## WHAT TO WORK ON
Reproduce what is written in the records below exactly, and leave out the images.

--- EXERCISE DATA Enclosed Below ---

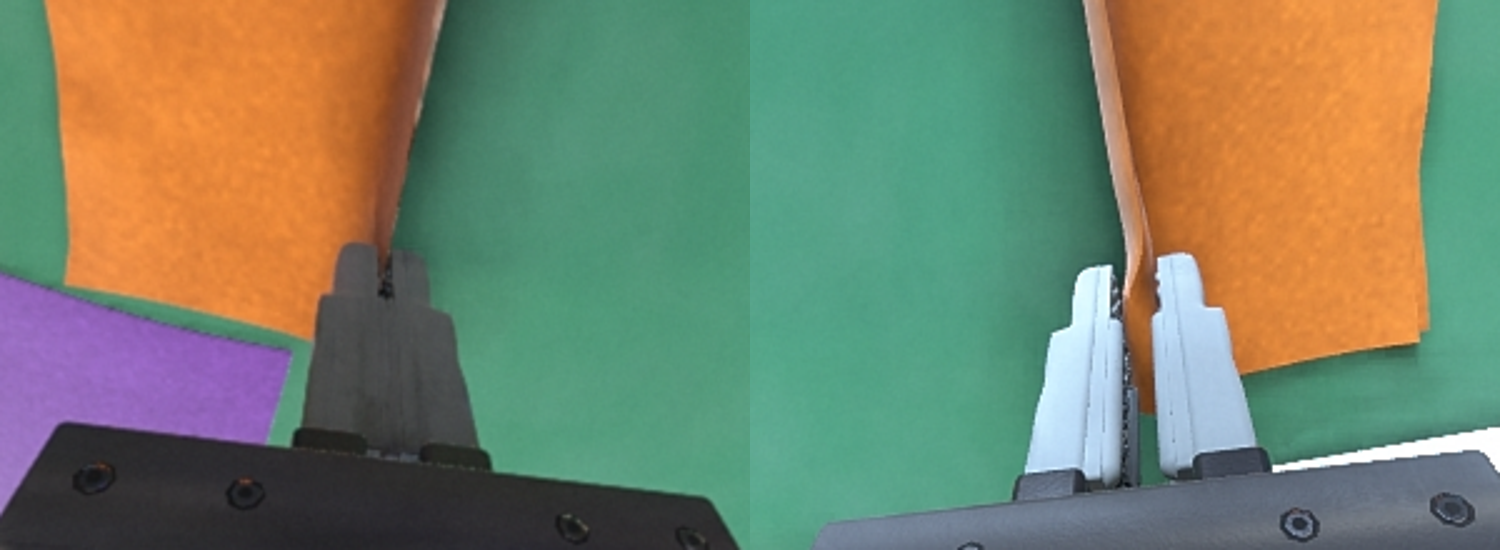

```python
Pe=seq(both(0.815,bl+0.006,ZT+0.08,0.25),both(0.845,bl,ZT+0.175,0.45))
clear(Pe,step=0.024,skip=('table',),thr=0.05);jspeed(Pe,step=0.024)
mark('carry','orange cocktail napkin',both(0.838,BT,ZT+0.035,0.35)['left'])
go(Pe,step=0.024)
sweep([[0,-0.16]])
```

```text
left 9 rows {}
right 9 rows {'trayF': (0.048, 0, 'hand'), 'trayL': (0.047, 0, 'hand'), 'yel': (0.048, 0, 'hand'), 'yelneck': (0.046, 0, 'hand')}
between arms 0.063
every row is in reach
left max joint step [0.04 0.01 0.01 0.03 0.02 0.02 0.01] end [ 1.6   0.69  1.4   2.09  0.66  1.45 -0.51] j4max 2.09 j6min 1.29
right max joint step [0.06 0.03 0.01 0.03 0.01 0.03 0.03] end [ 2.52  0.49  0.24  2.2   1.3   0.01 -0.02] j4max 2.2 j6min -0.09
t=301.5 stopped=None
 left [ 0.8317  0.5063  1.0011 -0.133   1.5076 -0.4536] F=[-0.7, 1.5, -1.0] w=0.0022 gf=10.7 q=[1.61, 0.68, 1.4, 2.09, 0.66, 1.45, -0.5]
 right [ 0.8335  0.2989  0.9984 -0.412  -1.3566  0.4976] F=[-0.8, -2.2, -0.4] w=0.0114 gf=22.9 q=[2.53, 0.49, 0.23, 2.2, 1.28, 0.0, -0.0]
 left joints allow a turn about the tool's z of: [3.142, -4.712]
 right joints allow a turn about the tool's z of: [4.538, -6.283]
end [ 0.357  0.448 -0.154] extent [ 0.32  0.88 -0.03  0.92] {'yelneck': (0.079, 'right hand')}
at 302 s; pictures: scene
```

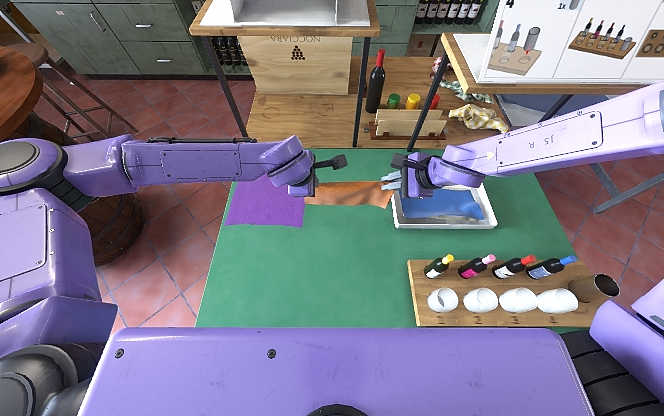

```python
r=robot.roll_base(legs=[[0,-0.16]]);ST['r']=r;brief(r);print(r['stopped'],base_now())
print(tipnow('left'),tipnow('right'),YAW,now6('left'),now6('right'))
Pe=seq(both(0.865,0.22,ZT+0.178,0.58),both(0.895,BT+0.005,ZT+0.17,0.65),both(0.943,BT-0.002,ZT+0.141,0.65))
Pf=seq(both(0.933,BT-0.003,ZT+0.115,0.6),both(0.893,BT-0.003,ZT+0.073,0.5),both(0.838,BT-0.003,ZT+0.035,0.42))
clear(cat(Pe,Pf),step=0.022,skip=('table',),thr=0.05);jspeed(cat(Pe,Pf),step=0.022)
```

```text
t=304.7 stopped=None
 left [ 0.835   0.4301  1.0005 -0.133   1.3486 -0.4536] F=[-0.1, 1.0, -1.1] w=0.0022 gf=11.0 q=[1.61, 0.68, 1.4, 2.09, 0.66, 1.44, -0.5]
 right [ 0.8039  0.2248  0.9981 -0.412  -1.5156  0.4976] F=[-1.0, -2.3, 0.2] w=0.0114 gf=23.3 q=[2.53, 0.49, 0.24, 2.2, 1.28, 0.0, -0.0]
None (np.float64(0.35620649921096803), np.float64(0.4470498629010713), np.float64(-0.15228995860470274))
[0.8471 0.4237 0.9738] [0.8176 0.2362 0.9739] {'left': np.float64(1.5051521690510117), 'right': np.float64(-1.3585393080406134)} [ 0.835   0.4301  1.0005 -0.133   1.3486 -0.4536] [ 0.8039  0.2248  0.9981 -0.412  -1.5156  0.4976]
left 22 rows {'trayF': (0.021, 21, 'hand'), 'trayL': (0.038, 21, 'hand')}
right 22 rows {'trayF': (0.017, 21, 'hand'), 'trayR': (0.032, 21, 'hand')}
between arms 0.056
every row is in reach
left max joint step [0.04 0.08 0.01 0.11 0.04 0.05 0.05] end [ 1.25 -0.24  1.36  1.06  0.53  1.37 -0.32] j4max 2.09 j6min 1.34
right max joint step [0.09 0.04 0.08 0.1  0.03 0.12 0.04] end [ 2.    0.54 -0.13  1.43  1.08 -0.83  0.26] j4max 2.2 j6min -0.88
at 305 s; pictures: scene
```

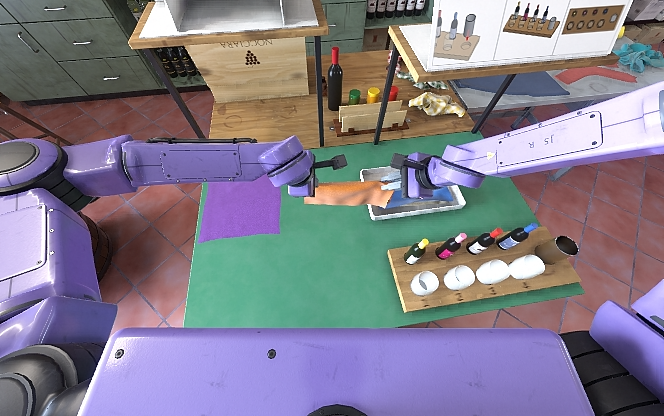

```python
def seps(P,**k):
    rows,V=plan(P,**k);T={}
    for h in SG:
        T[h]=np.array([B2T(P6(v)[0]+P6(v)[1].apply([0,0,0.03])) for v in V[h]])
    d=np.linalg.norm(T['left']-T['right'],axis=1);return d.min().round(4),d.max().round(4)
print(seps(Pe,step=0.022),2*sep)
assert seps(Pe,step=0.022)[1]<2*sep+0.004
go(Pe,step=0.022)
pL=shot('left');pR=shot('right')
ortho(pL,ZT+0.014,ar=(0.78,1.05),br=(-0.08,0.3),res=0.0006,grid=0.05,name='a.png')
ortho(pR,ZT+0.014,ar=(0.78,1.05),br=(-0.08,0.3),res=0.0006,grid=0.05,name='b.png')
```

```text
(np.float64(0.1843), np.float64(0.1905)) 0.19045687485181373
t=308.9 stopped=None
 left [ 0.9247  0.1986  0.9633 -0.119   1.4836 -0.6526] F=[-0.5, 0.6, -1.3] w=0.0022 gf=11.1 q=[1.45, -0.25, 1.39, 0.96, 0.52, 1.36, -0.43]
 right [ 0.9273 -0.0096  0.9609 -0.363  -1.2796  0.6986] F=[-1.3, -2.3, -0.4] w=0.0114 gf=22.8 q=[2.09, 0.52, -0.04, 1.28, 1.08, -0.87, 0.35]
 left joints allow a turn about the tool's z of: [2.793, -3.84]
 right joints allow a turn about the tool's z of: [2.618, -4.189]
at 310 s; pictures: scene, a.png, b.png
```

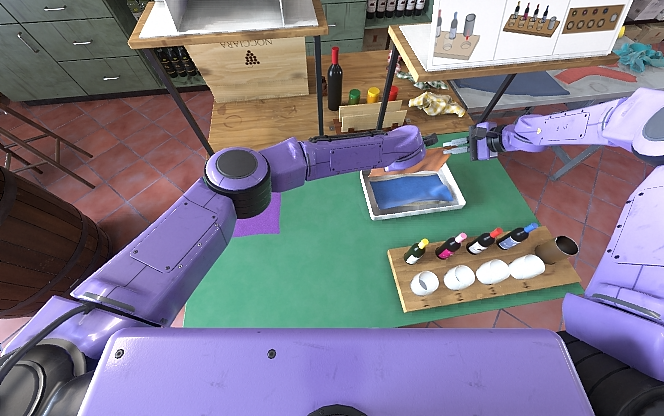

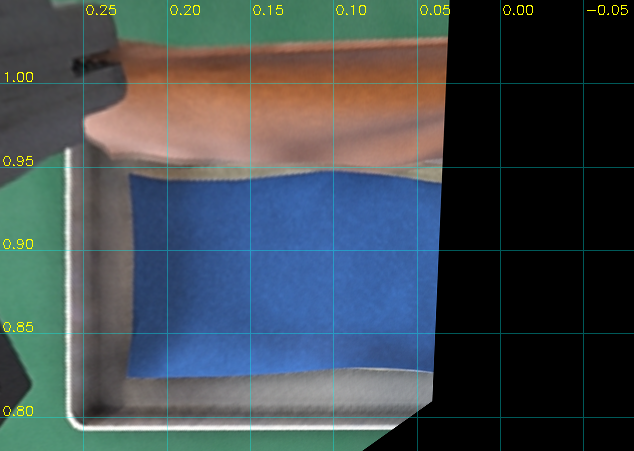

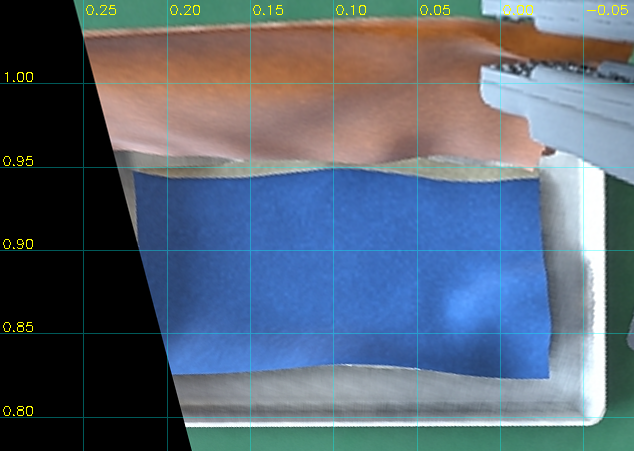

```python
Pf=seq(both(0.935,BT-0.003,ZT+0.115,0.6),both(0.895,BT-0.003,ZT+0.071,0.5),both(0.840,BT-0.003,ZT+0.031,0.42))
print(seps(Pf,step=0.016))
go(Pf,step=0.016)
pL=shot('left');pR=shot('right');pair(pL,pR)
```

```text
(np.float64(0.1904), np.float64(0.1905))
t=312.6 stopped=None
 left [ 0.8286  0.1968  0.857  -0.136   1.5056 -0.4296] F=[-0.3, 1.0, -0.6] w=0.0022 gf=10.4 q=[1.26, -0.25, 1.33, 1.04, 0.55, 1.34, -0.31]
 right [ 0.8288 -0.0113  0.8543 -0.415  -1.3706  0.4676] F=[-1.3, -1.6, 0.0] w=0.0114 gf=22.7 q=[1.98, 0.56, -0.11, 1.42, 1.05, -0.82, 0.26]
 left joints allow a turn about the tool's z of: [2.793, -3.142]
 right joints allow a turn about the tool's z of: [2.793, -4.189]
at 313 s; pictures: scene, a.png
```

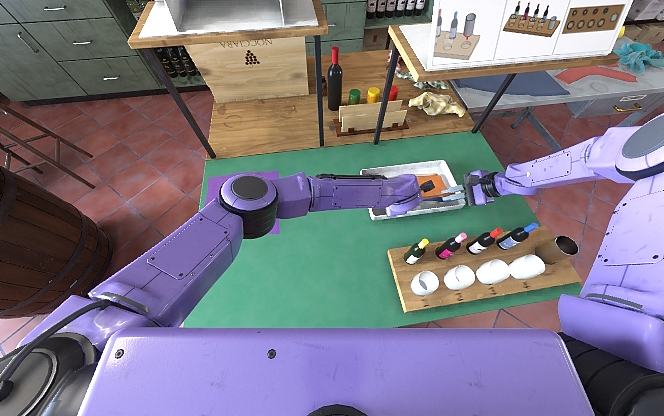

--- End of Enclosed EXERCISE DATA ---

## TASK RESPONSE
```python
Pe=seq(both(0.815,bl+0.006,ZT+0.08,0.25),both(0.845,bl,ZT+0.175,0.45))
clear(Pe,step=0.024,skip=('table',),thr=0.05);jspeed(Pe,step=0.024)
mark('carry','orange cocktail napkin',both(0.838,BT,ZT+0.035,0.35)['left'])
go(Pe,step=0.024)
sweep([[0,-0.16]])
```

```text
left 9 rows {}
right 9 rows {'trayF': (0.048, 0, 'hand'), 'trayL': (0.047, 0, 'hand'), 'yel': (0.048, 0, 'hand'), 'yelneck': (0.046, 0, 'hand')}
between arms 0.063
every row is in reach
left max joint step [0.04 0.01 0.01 0.03 0.02 0.02 0.01] end [ 1.6   0.69  1.4   2.09  0.66  1.45 -0.51] j4max 2.09 j6min 1.29
right max joint step [0.06 0.03 0.01 0.03 0.01 0.03 0.03] end [ 2.52  0.49  0.24  2.2   1.3   0.01 -0.02] j4max 2.2 j6min -0.09
t=301.5 stopped=None
 left [ 0.8317  0.5063  1.0011 -0.133   1.5076 -0.4536] F=[-0.7, 1.5, -1.0] w=0.0022 gf=10.7 q=[1.61, 0.68, 1.4, 2.09, 0.66, 1.45, -0.5]
 right [ 0.8335  0.2989  0.9984 -0.412  -1.3566  0.4976] F=[-0.8, -2.2, -0.4] w=0.0114 gf=22.9 q=[2.53, 0.49, 0.23, 2.2, 1.28, 0.0, -0.0]
 left joints allow a turn about the tool's z of: [3.142, -4.712]
 right joints allow a turn about the tool's z of: [4.538, -6.283]
end [ 0.357  0.448 -0.154] extent [ 0.32  0.88 -0.03  0.92] {'yelneck': (0.079, 'right hand')}
at 302 s; pictures: scene
```


```python
r=robot.roll_base(legs=[[0,-0.16]]);ST['r']=r;brief(r);print(r['stopped'],base_now())
print(tipnow('left'),tipnow('right'),YAW,now6('left'),now6('right'))
Pe=seq(both(0.865,0.22,ZT+0.178,0.58),both(0.895,BT+0.005,ZT+0.17,0.65),both(0.943,BT-0.002,ZT+0.141,0.65))
Pf=seq(both(0.933,BT-0.003,ZT+0.115,0.6),both(0.893,BT-0.003,ZT+0.073,0.5),both(0.838,BT-0.003,ZT+0.035,0.42))
clear(cat(Pe,Pf),step=0.022,skip=('table',),thr=0.05);jspeed(cat(Pe,Pf),step=0.022)
```

```text
t=304.7 stopped=None
 left [ 0.835   0.4301  1.0005 -0.133   1.3486 -0.4536] F=[-0.1, 1.0, -1.1] w=0.0022 gf=11.0 q=[1.61, 0.68, 1.4, 2.09, 0.66, 1.44, -0.5]
 right [ 0.8039  0.2248  0.9981 -0.412  -1.5156  0.4976] F=[-1.0, -2.3, 0.2] w=0.0114 gf=23.3 q=[2.53, 0.49, 0.24, 2.2, 1.28, 0.0, -0.0]
None (np.float64(0.35620649921096803), np.float64(0.4470498629010713), np.float64(-0.15228995860470274))
[0.8471 0.4237 0.9738] [0.8176 0.2362 0.9739] {'left': np.float64(1.5051521690510117), 'right': np.float64(-1.3585393080406134)} [ 0.835   0.4301  1.0005 -0.133   1.3486 -0.4536] [ 0.8039  0.2248  0.9981 -0.412  -1.5156  0.4976]
left 22 rows {'trayF': (0.021, 21, 'hand'), 'trayL': (0.038, 21, 'hand')}
right 22 rows {'trayF': (0.017, 21, 'hand'), 'trayR': (0.032, 21, 'hand')}
between arms 0.056
every row is in reach
left max joint step [0.04 0.08 0.01 0.11 0.04 0.05 0.05] end [ 1.25 -0.24  1.36  1.06  0.53  1.37 -0.32] j4max 2.09 j6min 1.34
right max joint step [0.09 0.04 0.08 0.1  0.03 0.12 0.04] end [ 2.    0.54 -0.13  1.43  1.08 -0.83  0.26] j4max 2.2 j6min -0.88
at 305 s; pictures: scene
```


```python
def seps(P,**k):
    rows,V=plan(P,**k);T={}
    for h in SG:
        T[h]=np.array([B2T(P6(v)[0]+P6(v)[1].apply([0,0,0.03])) for v in V[h]])
    d=np.linalg.norm(T['left']-T['right'],axis=1);return d.min().round(4),d.max().round(4)
print(seps(Pe,step=0.022),2*sep)
assert seps(Pe,step=0.022)[1]<2*sep+0.004
go(Pe,step=0.022)
pL=shot('left');pR=shot('right')
ortho(pL,ZT+0.014,ar=(0.78,1.05),br=(-0.08,0.3),res=0.0006,grid=0.05,name='a.png')
ortho(pR,ZT+0.014,ar=(0.78,1.05),br=(-0.08,0.3),res=0.0006,grid=0.05,name='b.png')
```

```text
(np.float64(0.1843), np.float64(0.1905)) 0.19045687485181373
t=308.9 stopped=None
 left [ 0.9247  0.1986  0.9633 -0.119   1.4836 -0.6526] F=[-0.5, 0.6, -1.3] w=0.0022 gf=11.1 q=[1.45, -0.25, 1.39, 0.96, 0.52, 1.36, -0.43]
 right [ 0.9273 -0.0096  0.9609 -0.363  -1.2796  0.6986] F=[-1.3, -2.3, -0.4] w=0.0114 gf=22.8 q=[2.09, 0.52, -0.04, 1.28, 1.08, -0.87, 0.35]
 left joints allow a turn about the tool's z of: [2.793, -3.84]
 right joints allow a turn about the tool's z of: [2.618, -4.189]
at 310 s; pictures: scene, a.png, b.png
```




```python
Pf=seq(both(0.935,BT-0.003,ZT+0.115,0.6),both(0.895,BT-0.003,ZT+0.071,0.5),both(0.840,BT-0.003,ZT+0.031,0.42))
print(seps(Pf,step=0.016))
go(Pf,step=0.016)
pL=shot('left');pR=shot('right');pair(pL,pR)
```

```text
(np.float64(0.1904), np.float64(0.1905))
t=312.6 stopped=None
 left [ 0.8286  0.1968  0.857  -0.136   1.5056 -0.4296] F=[-0.3, 1.0, -0.6] w=0.0022 gf=10.4 q=[1.26, -0.25, 1.33, 1.04, 0.55, 1.34, -0.31]
 right [ 0.8288 -0.0113  0.8543 -0.415  -1.3706  0.4676] F=[-1.3, -1.6, 0.0] w=0.0114 gf=22.7 q=[1.98, 0.56, -0.11, 1.42, 1.05, -0.82, 0.26]
 left joints allow a turn about the tool's z of: [2.793, -3.142]
 right joints allow a turn about the tool's z of: [2.793, -4.189]
at 313 s; pictures: scene, a.png
```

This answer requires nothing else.